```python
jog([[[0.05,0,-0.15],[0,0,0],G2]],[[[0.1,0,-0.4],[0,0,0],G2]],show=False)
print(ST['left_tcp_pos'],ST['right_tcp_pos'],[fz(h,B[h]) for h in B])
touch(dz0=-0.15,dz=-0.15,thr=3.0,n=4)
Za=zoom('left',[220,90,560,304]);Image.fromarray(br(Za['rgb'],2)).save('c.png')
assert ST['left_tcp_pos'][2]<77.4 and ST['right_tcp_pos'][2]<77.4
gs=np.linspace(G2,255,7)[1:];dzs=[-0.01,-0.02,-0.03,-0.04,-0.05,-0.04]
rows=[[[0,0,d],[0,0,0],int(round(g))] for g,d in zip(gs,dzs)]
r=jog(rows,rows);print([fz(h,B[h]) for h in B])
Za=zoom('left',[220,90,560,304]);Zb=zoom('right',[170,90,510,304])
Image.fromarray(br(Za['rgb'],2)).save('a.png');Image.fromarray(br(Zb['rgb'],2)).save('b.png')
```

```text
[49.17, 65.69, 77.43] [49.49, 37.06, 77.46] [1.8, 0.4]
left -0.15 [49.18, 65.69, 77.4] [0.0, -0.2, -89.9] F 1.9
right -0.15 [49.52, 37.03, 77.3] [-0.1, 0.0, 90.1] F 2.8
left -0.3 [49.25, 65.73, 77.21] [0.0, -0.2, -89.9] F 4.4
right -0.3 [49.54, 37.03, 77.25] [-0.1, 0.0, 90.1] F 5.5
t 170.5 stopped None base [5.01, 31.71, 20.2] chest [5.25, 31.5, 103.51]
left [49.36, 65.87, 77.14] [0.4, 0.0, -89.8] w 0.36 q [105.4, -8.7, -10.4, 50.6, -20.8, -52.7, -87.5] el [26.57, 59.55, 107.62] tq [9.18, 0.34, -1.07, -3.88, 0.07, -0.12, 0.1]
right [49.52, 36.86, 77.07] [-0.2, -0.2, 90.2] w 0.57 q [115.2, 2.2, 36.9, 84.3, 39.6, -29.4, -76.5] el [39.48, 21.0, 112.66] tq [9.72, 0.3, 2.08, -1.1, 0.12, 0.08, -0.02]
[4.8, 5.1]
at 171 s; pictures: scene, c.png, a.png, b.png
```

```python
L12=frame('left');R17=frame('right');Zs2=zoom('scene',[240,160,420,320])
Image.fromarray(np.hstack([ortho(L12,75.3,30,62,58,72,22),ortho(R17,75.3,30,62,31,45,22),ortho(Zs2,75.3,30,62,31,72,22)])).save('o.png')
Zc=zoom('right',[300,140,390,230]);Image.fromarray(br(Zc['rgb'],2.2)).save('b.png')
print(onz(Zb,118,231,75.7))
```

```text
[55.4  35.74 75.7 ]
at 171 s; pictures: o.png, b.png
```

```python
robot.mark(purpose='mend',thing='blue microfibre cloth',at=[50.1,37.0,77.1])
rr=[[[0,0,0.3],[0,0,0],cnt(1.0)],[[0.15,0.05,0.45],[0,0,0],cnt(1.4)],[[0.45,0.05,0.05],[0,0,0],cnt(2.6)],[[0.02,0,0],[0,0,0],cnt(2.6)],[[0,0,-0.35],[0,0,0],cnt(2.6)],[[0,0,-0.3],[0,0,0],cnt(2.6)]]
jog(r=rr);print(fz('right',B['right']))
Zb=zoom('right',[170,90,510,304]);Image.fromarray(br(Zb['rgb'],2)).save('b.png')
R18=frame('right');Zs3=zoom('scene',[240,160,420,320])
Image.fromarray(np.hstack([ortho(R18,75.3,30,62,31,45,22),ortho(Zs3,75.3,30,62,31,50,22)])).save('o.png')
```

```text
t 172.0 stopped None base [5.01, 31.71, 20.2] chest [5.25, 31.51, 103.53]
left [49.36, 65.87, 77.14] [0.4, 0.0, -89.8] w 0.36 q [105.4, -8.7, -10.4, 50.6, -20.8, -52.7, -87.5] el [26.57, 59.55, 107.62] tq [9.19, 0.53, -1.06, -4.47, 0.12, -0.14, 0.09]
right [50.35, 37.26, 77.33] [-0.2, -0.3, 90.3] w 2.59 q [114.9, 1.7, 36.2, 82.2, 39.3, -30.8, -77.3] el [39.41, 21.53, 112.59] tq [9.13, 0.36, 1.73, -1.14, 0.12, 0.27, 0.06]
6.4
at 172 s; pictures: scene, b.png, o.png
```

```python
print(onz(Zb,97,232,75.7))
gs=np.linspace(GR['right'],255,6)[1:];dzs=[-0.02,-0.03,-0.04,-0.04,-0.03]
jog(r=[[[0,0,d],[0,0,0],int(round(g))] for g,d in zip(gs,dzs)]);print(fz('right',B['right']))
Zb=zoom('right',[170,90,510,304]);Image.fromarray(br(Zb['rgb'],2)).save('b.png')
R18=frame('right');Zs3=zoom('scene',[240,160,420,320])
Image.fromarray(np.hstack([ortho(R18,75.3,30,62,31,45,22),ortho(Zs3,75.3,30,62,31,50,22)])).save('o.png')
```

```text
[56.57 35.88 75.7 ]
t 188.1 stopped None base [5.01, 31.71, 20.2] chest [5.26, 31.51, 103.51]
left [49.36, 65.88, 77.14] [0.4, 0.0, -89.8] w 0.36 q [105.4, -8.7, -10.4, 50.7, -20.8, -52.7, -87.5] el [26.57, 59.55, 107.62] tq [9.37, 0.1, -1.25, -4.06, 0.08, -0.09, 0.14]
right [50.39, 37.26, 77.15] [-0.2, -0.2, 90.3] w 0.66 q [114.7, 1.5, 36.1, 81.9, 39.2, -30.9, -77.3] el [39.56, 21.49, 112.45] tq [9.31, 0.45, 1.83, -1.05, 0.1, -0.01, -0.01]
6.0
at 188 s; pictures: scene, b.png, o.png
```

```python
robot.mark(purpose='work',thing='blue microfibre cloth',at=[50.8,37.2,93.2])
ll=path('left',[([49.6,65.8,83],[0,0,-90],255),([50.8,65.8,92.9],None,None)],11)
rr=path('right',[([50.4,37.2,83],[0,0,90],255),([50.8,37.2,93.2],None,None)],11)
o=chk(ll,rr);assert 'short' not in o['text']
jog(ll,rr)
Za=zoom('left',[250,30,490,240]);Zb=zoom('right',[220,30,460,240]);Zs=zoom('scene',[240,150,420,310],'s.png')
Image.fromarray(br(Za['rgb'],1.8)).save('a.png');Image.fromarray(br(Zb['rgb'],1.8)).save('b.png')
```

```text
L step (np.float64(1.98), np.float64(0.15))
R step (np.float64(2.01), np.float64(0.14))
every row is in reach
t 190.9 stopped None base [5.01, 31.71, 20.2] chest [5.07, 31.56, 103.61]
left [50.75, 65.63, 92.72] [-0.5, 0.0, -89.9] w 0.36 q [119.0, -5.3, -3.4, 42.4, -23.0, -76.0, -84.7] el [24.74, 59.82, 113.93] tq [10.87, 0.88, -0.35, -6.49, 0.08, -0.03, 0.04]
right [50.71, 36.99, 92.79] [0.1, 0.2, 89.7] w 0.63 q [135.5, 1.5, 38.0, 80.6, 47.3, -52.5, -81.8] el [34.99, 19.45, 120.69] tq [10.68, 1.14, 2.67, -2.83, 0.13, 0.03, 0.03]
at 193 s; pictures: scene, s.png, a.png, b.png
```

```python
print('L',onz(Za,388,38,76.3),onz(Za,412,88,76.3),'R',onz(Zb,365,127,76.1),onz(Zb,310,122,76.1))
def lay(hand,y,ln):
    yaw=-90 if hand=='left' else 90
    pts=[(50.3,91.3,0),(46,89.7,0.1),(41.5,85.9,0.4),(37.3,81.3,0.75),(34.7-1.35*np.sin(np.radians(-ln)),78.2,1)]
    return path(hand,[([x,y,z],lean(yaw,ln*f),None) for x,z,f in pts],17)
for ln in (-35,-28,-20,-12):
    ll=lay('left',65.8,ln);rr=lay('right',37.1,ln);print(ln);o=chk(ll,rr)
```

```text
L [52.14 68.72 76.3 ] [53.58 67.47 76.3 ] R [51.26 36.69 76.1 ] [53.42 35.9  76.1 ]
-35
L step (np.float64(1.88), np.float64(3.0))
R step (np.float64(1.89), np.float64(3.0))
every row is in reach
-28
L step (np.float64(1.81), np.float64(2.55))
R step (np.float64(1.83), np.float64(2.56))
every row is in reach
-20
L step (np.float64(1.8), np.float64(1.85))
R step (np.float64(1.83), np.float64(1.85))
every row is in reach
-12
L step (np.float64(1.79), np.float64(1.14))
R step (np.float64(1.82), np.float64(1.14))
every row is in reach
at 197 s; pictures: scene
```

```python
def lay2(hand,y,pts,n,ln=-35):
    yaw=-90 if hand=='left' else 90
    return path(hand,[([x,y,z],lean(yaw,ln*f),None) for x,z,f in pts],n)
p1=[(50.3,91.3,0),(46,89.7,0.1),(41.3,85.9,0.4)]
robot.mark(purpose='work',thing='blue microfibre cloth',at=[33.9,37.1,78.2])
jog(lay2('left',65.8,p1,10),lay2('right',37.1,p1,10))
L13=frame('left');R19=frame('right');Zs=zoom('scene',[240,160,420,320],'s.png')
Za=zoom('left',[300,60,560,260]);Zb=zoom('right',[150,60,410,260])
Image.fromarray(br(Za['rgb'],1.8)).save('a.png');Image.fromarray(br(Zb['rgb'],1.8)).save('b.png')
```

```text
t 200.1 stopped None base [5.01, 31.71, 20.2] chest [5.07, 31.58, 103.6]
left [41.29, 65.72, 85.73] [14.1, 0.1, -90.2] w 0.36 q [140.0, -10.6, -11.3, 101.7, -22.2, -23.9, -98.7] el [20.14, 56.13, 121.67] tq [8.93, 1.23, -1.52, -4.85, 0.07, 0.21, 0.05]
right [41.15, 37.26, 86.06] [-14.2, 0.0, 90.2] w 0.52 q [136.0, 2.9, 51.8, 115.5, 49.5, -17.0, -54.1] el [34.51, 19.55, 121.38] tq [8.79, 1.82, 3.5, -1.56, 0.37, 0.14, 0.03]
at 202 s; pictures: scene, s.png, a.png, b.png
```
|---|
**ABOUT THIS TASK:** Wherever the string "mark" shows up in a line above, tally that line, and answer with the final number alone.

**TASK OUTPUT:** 3